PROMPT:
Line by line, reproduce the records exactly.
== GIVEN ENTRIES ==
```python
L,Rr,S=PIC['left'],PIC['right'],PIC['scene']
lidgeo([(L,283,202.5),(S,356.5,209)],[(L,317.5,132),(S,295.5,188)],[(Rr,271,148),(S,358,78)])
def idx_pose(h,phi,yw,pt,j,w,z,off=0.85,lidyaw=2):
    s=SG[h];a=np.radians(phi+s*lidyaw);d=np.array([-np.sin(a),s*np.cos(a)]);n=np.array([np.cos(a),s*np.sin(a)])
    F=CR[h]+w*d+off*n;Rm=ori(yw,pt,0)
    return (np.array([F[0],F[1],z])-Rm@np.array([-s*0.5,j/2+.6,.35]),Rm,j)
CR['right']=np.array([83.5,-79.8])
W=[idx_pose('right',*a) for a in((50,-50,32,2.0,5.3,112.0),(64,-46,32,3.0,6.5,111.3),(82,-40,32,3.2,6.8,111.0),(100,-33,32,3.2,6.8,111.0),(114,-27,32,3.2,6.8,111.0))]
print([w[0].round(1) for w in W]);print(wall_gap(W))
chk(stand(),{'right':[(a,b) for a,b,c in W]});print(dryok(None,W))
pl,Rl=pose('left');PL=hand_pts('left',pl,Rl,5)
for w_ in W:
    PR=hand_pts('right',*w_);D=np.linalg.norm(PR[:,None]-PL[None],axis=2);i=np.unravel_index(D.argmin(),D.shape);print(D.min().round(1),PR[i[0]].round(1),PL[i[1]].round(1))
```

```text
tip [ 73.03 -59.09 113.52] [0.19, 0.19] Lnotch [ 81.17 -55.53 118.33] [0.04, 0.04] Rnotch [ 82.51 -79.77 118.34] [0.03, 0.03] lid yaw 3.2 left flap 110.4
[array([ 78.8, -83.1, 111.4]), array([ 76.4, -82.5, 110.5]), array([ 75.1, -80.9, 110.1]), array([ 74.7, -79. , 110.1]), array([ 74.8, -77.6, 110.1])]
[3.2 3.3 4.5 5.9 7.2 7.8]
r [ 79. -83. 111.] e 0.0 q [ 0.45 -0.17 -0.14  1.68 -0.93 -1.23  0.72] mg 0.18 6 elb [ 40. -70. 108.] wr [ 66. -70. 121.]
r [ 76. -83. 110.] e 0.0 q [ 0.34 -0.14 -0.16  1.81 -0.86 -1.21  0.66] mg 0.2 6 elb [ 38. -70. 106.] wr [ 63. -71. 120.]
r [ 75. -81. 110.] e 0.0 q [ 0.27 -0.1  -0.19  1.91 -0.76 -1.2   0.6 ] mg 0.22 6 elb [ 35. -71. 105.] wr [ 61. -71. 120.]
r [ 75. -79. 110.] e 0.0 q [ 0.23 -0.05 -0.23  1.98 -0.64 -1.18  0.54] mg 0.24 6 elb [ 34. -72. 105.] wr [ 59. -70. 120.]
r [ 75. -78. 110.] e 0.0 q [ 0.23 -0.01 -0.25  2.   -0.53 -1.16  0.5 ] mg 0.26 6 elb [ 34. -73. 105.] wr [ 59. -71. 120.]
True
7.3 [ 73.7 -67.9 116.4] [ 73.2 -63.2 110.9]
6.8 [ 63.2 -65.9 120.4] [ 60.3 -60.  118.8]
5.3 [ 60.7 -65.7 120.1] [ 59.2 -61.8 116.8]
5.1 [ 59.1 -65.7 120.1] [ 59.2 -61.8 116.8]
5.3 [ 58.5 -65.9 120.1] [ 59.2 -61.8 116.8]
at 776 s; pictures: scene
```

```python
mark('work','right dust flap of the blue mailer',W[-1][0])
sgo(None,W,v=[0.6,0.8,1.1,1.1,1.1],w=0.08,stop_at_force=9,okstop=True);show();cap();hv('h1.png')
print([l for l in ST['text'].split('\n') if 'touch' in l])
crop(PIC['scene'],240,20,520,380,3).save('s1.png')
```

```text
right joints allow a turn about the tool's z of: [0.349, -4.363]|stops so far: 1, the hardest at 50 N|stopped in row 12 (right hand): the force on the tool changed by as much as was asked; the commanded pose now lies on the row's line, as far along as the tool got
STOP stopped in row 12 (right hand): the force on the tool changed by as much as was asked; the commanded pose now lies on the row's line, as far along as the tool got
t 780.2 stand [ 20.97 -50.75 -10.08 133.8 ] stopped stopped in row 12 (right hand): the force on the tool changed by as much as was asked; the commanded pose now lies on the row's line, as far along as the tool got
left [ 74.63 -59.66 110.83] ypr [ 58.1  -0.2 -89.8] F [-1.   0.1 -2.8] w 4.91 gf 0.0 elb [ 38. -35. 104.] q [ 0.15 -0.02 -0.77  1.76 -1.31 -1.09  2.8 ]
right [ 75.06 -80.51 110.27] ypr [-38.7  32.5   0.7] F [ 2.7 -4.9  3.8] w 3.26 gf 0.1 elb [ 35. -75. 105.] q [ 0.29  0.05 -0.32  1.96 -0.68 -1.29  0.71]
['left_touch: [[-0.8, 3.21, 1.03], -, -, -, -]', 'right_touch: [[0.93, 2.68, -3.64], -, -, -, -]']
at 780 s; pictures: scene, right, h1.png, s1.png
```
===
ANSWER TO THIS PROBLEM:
```python
L,Rr,S=PIC['left'],PIC['right'],PIC['scene']
lidgeo([(L,283,202.5),(S,356.5,209)],[(L,317.5,132),(S,295.5,188)],[(Rr,271,148),(S,358,78)])
def idx_pose(h,phi,yw,pt,j,w,z,off=0.85,lidyaw=2):
    s=SG[h];a=np.radians(phi+s*lidyaw);d=np.array([-np.sin(a),s*np.cos(a)]);n=np.array([np.cos(a),s*np.sin(a)])
    F=CR[h]+w*d+off*n;Rm=ori(yw,pt,0)
    return (np.array([F[0],F[1],z])-Rm@np.array([-s*0.5,j/2+.6,.35]),Rm,j)
CR['right']=np.array([83.5,-79.8])
W=[idx_pose('right',*a) for a in((50,-50,32,2.0,5.3,112.0),(64,-46,32,3.0,6.5,111.3),(82,-40,32,3.2,6.8,111.0),(100,-33,32,3.2,6.8,111.0),(114,-27,32,3.2,6.8,111.0))]
print([w[0].round(1) for w in W]);print(wall_gap(W))
chk(stand(),{'right':[(a,b) for a,b,c in W]});print(dryok(None,W))
pl,Rl=pose('left');PL=hand_pts('left',pl,Rl,5)
for w_ in W:
    PR=hand_pts('right',*w_);D=np.linalg.norm(PR[:,None]-PL[None],axis=2);i=np.unravel_index(D.argmin(),D.shape);print(D.min().round(1),PR[i[0]].round(1),PL[i[1]].round(1))
```

```text
tip [ 73.03 -59.09 113.52] [0.19, 0.19] Lnotch [ 81.17 -55.53 118.33] [0.04, 0.04] Rnotch [ 82.51 -79.77 118.34] [0.03, 0.03] lid yaw 3.2 left flap 110.4
[array([ 78.8, -83.1, 111.4]), array([ 76.4, -82.5, 110.5]), array([ 75.1, -80.9, 110.1]), array([ 74.7, -79. , 110.1]), array([ 74.8, -77.6, 110.1])]
[3.2 3.3 4.5 5.9 7.2 7.8]
r [ 79. -83. 111.] e 0.0 q [ 0.45 -0.17 -0.14  1.68 -0.93 -1.23  0.72] mg 0.18 6 elb [ 40. -70. 108.] wr [ 66. -70. 121.]
r [ 76. -83. 110.] e 0.0 q [ 0.34 -0.14 -0.16  1.81 -0.86 -1.21  0.66] mg 0.2 6 elb [ 38. -70. 106.] wr [ 63. -71. 120.]
r [ 75. -81. 110.] e 0.0 q [ 0.27 -0.1  -0.19  1.91 -0.76 -1.2   0.6 ] mg 0.22 6 elb [ 35. -71. 105.] wr [ 61. -71. 120.]
r [ 75. -79. 110.] e 0.0 q [ 0.23 -0.05 -0.23  1.98 -0.64 -1.18  0.54] mg 0.24 6 elb [ 34. -72. 105.] wr [ 59. -70. 120.]
r [ 75. -78. 110.] e 0.0 q [ 0.23 -0.01 -0.25  2.   -0.53 -1.16  0.5 ] mg 0.26 6 elb [ 34. -73. 105.] wr [ 59. -71. 120.]
True
7.3 [ 73.7 -67.9 116.4] [ 73.2 -63.2 110.9]
6.8 [ 63.2 -65.9 120.4] [ 60.3 -60.  118.8]
5.3 [ 60.7 -65.7 120.1] [ 59.2 -61.8 116.8]
5.1 [ 59.1 -65.7 120.1] [ 59.2 -61.8 116.8]
5.3 [ 58.5 -65.9 120.1] [ 59.2 -61.8 116.8]
at 776 s; pictures: scene
```

```python
mark('work','right dust flap of the blue mailer',W[-1][0])
sgo(None,W,v=[0.6,0.8,1.1,1.1,1.1],w=0.08,stop_at_force=9,okstop=True);show();cap();hv('h1.png')
print([l for l in ST['text'].split('\n') if 'touch' in l])
crop(PIC['scene'],240,20,520,380,3).save('s1.png')
```

```text
right joints allow a turn about the tool's z of: [0.349, -4.363]|stops so far: 1, the hardest at 50 N|stopped in row 12 (right hand): the force on the tool changed by as much as was asked; the commanded pose now lies on the row's line, as far along as the tool got
STOP stopped in row 12 (right hand): the force on the tool changed by as much as was asked; the commanded pose now lies on the row's line, as far along as the tool got
t 780.2 stand [ 20.97 -50.75 -10.08 133.8 ] stopped stopped in row 12 (right hand): the force on the tool changed by as much as was asked; the commanded pose now lies on the row's line, as far along as the tool got
left [ 74.63 -59.66 110.83] ypr [ 58.1  -0.2 -89.8] F [-1.   0.1 -2.8] w 4.91 gf 0.0 elb [ 38. -35. 104.] q [ 0.15 -0.02 -0.77  1.76 -1.31 -1.09  2.8 ]
right [ 75.06 -80.51 110.27] ypr [-38.7  32.5   0.7] F [ 2.7 -4.9  3.8] w 3.26 gf 0.1 elb [ 35. -75. 105.] q [ 0.29  0.05 -0.32  1.96 -0.68 -1.29  0.71]
['left_touch: [[-0.8, 3.21, 1.03], -, -, -, -]', 'right_touch: [[0.93, 2.68, -3.64], -, -, -, -]']
at 780 s; pictures: scene, right, h1.png, s1.png
```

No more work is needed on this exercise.